Where is the true center of all operations of a remote sporting camp? The Kitchen. When you think of the function of a traditional sporting camp, you normally think of groups of men on a fishing trip. Men enjoying the great outdoors with their hired guide, fishing the waters for trout and salmon, and telling tall tales at the end of the day over good food and drink. Groups congregate on the dock and wait anxiously for other sports to come in from the lake so they can compare stories of the day. The air is fresh, the water is pristine and the views are overwhelmingly beautiful.

The kitchen is the gathering place, where you back up to the wood cook stove and feel the penetrating warmth to your body. It's where important decisions are made, the communication center, and most of all the meal preparation headquarters for the entire camp. The kitchen is the first to come to life in the morning and the last light to go out at night. There is an atmosphere of warmth, friendliness and invitation. The kitchen creates an environment to nurture and lay the foundation of a successful operation.

The importance of the kitchen at a remote sporting camp is in a category all its own. The quality and consistency of the meals are a constant that can always be counted on. The fishing can be horrible, and the weather a disappointment, but as long as the body and mind are full and satisfied, there is no complaint. It takes a lot of organization to achieve the level of excellence in the preparation of homemade food. There is no store to run to for missed or forgotten items. There is no room for chance. The cooks are true cooks where you make a meal with what you have to work with, not what you wish you had on hand.

Friday was (and still is) the day to "go to town", a true ritual. When you go to town on Friday, you will meet the food supply truck to transfer the weekly order, pick up the lobsters for the Friday night meal, go to the grocery store for miscellaneous incidentals, and run the weekly errands. Bringing the load back to camp is an adventure. The groceries are driven back to the lake, loaded into a boat, ferried across the lake, loaded onto a tractor bed and deposited to the kitchen to be put away. Believe me, no meal is taken for granted.

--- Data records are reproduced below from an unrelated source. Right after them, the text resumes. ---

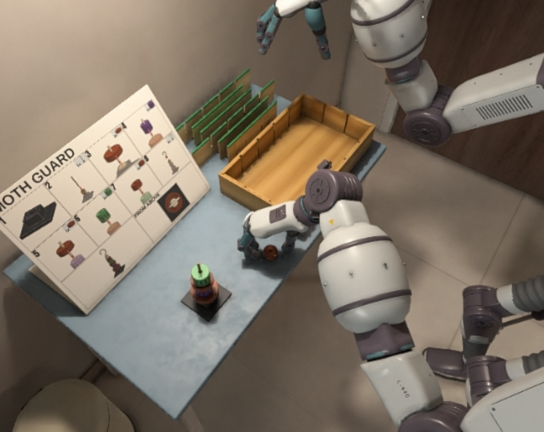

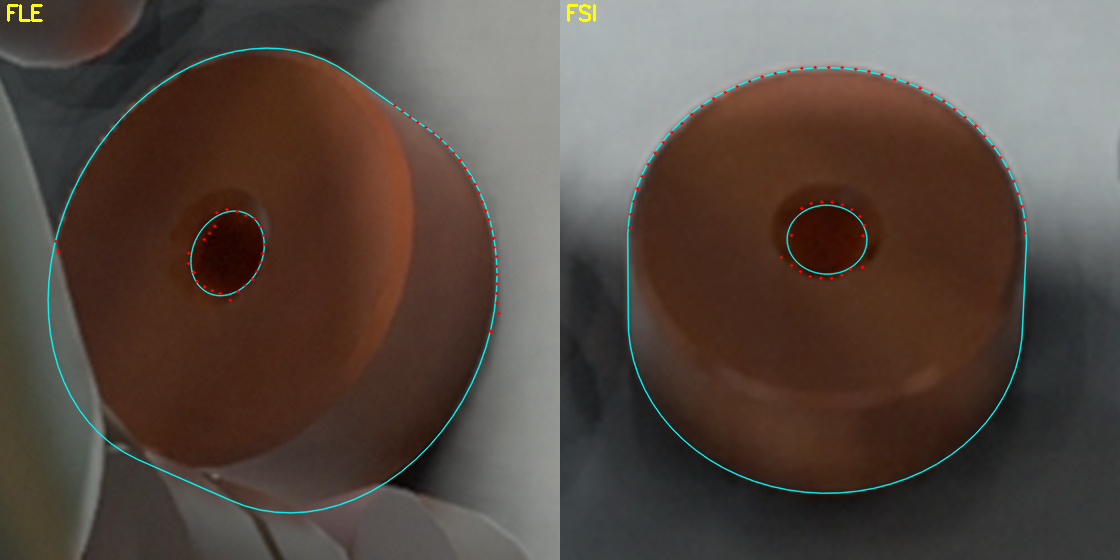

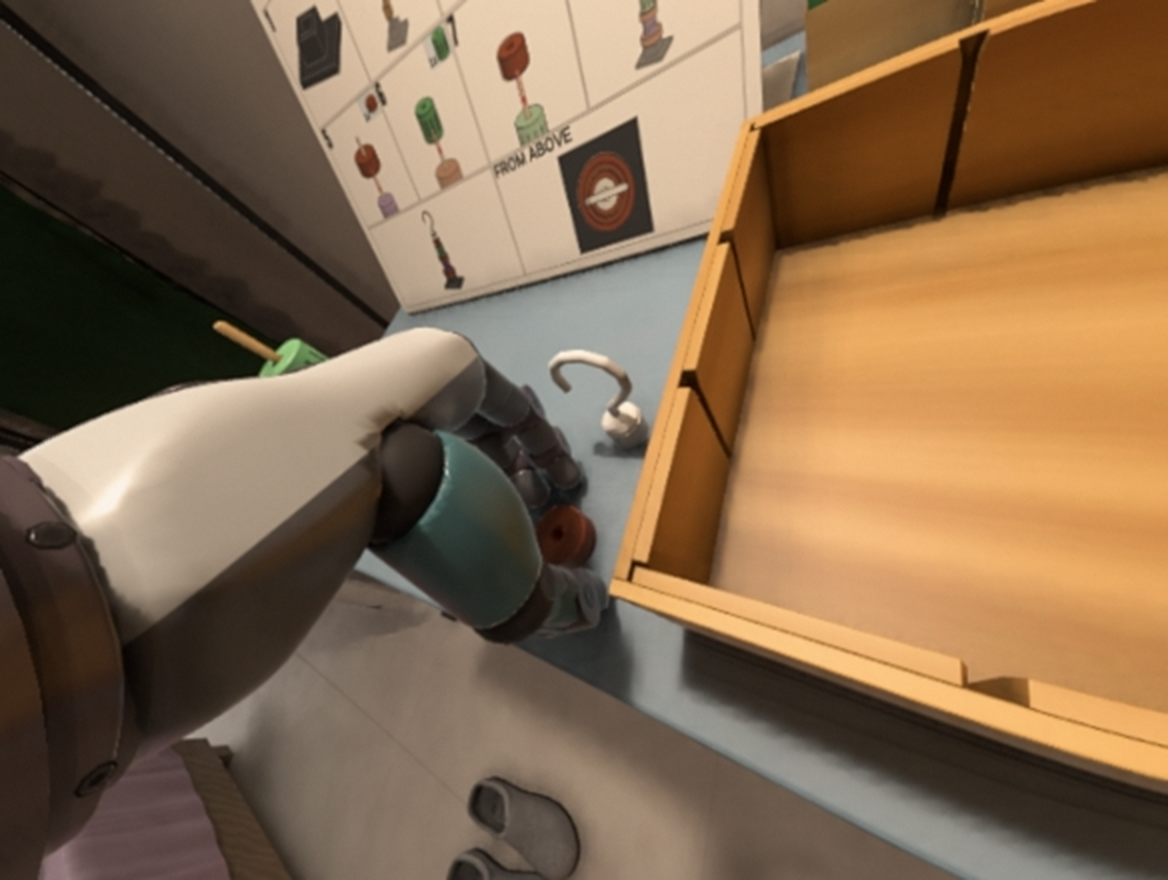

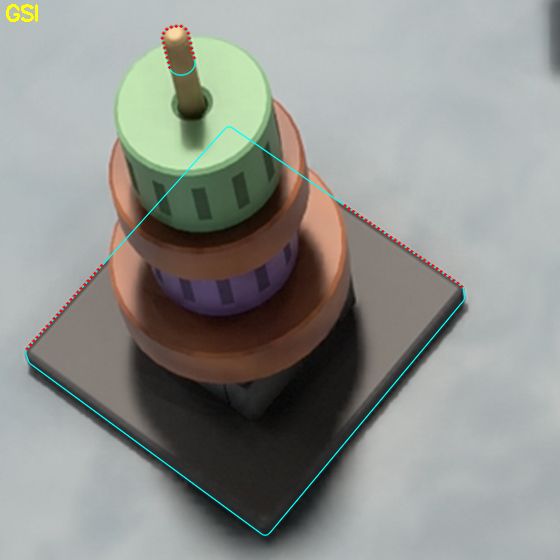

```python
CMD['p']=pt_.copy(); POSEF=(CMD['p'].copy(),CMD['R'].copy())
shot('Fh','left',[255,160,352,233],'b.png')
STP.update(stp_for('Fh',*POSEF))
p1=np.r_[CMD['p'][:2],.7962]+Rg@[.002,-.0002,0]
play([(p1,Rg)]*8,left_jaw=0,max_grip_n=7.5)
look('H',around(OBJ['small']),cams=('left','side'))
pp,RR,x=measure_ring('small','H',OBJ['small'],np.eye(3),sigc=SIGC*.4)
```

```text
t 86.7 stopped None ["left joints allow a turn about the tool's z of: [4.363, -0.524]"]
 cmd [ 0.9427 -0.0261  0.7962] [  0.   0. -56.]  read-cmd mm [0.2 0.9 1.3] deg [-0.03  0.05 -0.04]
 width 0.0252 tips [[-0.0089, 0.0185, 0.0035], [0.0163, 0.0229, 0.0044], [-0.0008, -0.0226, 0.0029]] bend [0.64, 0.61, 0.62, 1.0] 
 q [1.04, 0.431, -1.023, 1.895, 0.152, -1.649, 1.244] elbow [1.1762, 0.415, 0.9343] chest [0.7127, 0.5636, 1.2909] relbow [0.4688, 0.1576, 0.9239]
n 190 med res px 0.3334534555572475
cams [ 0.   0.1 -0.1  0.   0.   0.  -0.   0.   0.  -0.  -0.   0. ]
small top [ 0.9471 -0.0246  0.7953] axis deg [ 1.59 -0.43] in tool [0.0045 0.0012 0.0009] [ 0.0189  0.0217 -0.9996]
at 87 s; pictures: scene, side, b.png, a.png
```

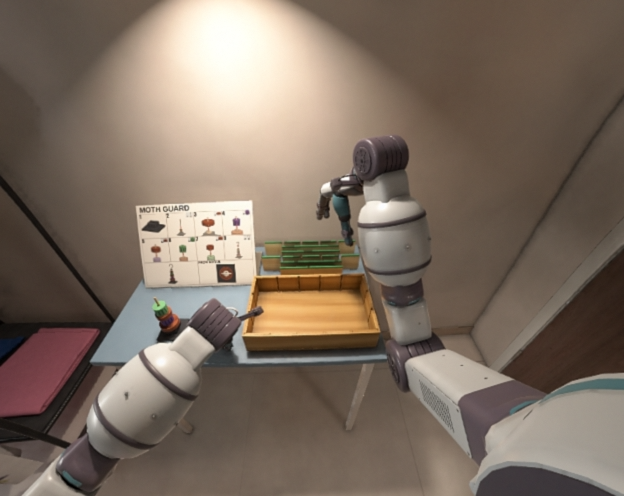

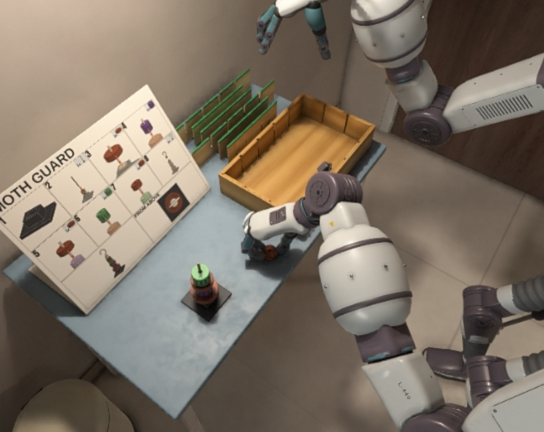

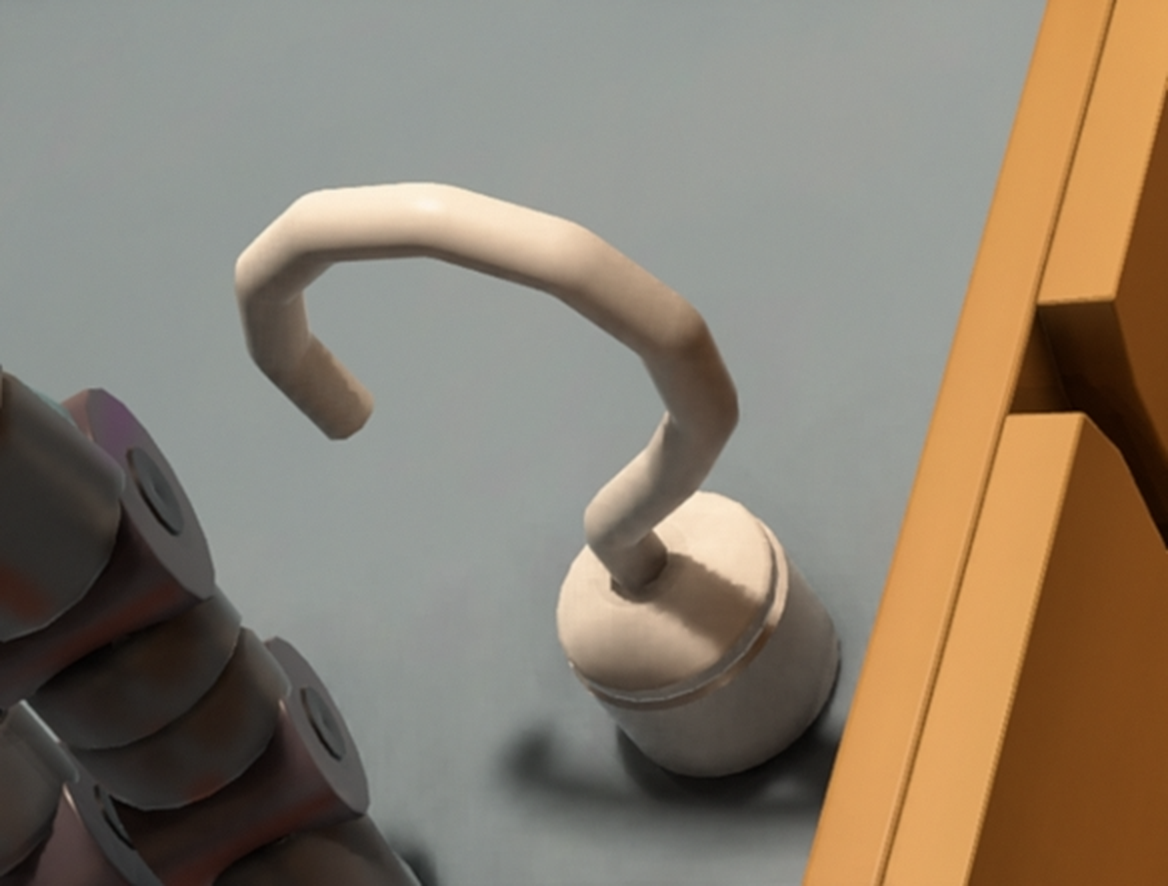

The meals are hearty with homemade bread on every table made special that day. The nightly dinner menu has not changed since 1958. Monday is roast beef night, Tuesday is roast pork night, Wednesday is steak night, Thursday is barbeque chicken night, Friday is Maine lobster night, Saturday is baked bean night, and Sunday is roast turkey night. You can set your camp reservation by the menu, and a lot of guests do.

I learned the ropes of the kitchen from my Mother in the sporting camp environment. I learned the recipes and the discipline it takes to make them. It developed into a passion for me, the pleasure and gratification of presenting a home cooked meal. We are cooks—not chefs. We measure with our hands and serve with our hearts.